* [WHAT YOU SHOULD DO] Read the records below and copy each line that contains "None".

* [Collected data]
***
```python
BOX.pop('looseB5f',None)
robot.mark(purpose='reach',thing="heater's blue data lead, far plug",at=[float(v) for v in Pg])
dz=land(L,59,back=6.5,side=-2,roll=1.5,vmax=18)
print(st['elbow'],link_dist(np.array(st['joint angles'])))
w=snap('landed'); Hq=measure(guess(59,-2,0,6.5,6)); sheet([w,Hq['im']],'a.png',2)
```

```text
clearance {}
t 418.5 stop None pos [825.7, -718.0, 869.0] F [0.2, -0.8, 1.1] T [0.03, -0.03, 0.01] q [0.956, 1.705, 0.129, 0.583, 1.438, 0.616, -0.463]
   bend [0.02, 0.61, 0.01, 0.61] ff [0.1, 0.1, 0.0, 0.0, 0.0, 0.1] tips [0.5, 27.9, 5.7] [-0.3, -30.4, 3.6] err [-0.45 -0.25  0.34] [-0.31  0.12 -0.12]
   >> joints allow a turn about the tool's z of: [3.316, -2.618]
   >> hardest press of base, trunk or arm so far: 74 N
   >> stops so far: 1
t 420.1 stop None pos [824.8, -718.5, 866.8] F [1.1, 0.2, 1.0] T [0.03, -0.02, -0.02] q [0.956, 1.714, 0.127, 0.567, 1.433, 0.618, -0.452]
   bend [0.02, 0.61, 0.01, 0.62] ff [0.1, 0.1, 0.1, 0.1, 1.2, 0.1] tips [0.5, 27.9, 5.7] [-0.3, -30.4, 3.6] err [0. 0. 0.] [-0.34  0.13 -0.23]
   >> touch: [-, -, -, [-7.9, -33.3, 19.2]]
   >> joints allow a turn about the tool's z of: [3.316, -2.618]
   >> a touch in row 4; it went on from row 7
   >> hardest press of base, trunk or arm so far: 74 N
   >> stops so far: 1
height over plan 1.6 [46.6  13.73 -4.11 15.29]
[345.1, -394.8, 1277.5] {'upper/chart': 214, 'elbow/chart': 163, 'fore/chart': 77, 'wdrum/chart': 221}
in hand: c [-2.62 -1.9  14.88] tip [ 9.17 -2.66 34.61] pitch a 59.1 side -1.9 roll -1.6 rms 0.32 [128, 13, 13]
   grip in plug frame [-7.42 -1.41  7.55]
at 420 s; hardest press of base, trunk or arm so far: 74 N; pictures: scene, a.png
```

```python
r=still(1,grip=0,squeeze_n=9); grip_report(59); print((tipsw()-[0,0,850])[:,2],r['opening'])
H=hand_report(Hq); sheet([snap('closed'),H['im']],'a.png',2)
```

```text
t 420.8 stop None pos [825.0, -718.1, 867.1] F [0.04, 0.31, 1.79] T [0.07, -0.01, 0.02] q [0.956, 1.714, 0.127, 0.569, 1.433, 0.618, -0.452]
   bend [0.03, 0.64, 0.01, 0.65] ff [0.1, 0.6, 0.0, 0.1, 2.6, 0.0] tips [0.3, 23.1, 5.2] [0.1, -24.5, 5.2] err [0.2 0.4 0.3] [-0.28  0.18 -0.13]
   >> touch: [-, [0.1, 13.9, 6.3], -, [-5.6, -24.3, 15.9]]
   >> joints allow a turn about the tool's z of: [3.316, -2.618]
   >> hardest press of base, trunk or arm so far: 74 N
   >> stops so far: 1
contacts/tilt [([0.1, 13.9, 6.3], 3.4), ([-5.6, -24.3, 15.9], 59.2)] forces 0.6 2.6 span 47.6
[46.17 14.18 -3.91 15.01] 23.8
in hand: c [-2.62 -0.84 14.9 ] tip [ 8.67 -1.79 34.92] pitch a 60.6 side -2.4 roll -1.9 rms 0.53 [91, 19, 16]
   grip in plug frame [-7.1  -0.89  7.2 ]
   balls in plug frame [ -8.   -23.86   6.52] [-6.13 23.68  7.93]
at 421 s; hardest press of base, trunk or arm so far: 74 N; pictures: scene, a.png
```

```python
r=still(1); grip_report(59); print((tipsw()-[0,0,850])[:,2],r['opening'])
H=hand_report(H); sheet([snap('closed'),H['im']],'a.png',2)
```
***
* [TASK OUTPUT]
BOX.pop('looseB5f',None)
t 418.5 stop None pos [825.7, -718.0, 869.0] F [0.2, -0.8, 1.1] T [0.03, -0.03, 0.01] q [0.956, 1.705, 0.129, 0.583, 1.438, 0.616, -0.463]
t 420.1 stop None pos [824.8, -718.5, 866.8] F [1.1, 0.2, 1.0] T [0.03, -0.02, -0.02] q [0.956, 1.714, 0.127, 0.567, 1.433, 0.618, -0.452]
t 420.8 stop None pos [825.0, -718.1, 867.1] F [0.04, 0.31, 1.79] T [0.07, -0.01, 0.02] q [0.956, 1.714, 0.127, 0.569, 1.433, 0.618, -0.452]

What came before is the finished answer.